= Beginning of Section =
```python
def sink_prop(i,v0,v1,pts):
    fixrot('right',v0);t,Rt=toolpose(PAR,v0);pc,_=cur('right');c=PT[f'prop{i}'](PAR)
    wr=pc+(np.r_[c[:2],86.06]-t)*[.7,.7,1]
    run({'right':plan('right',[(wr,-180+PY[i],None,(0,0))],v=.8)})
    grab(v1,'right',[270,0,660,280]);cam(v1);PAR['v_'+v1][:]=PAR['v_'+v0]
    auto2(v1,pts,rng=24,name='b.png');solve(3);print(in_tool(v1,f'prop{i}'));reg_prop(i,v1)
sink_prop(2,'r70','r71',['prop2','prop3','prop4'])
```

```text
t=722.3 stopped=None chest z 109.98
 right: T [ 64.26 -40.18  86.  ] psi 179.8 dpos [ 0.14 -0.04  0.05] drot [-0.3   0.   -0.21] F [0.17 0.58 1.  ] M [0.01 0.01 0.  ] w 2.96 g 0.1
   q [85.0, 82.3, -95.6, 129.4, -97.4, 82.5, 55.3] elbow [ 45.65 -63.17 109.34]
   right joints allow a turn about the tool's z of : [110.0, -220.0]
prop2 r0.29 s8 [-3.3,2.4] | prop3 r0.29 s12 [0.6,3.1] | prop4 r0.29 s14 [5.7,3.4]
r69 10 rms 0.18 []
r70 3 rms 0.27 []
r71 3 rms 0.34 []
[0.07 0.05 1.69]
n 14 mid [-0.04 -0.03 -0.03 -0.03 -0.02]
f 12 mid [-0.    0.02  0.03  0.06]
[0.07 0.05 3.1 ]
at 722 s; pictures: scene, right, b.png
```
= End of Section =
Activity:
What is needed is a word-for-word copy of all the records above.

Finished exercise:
```python
def sink_prop(i,v0,v1,pts):
    fixrot('right',v0);t,Rt=toolpose(PAR,v0);pc,_=cur('right');c=PT[f'prop{i}'](PAR)
    wr=pc+(np.r_[c[:2],86.06]-t)*[.7,.7,1]
    run({'right':plan('right',[(wr,-180+PY[i],None,(0,0))],v=.8)})
    grab(v1,'right',[270,0,660,280]);cam(v1);PAR['v_'+v1][:]=PAR['v_'+v0]
    auto2(v1,pts,rng=24,name='b.png');solve(3);print(in_tool(v1,f'prop{i}'));reg_prop(i,v1)
sink_prop(2,'r70','r71',['prop2','prop3','prop4'])
```

```text
t=722.3 stopped=None chest z 109.98
 right: T [ 64.26 -40.18  86.  ] psi 179.8 dpos [ 0.14 -0.04  0.05] drot [-0.3   0.   -0.21] F [0.17 0.58 1.  ] M [0.01 0.01 0.  ] w 2.96 g 0.1
   q [85.0, 82.3, -95.6, 129.4, -97.4, 82.5, 55.3] elbow [ 45.65 -63.17 109.34]
   right joints allow a turn about the tool's z of : [110.0, -220.0]
prop2 r0.29 s8 [-3.3,2.4] | prop3 r0.29 s12 [0.6,3.1] | prop4 r0.29 s14 [5.7,3.4]
r69 10 rms 0.18 []
r70 3 rms 0.27 []
r71 3 rms 0.34 []
[0.07 0.05 1.69]
n 14 mid [-0.04 -0.03 -0.03 -0.03 -0.02]
f 12 mid [-0.    0.02  0.03  0.06]
[0.07 0.05 3.1 ]
at 722 s; pictures: scene, right, b.png
```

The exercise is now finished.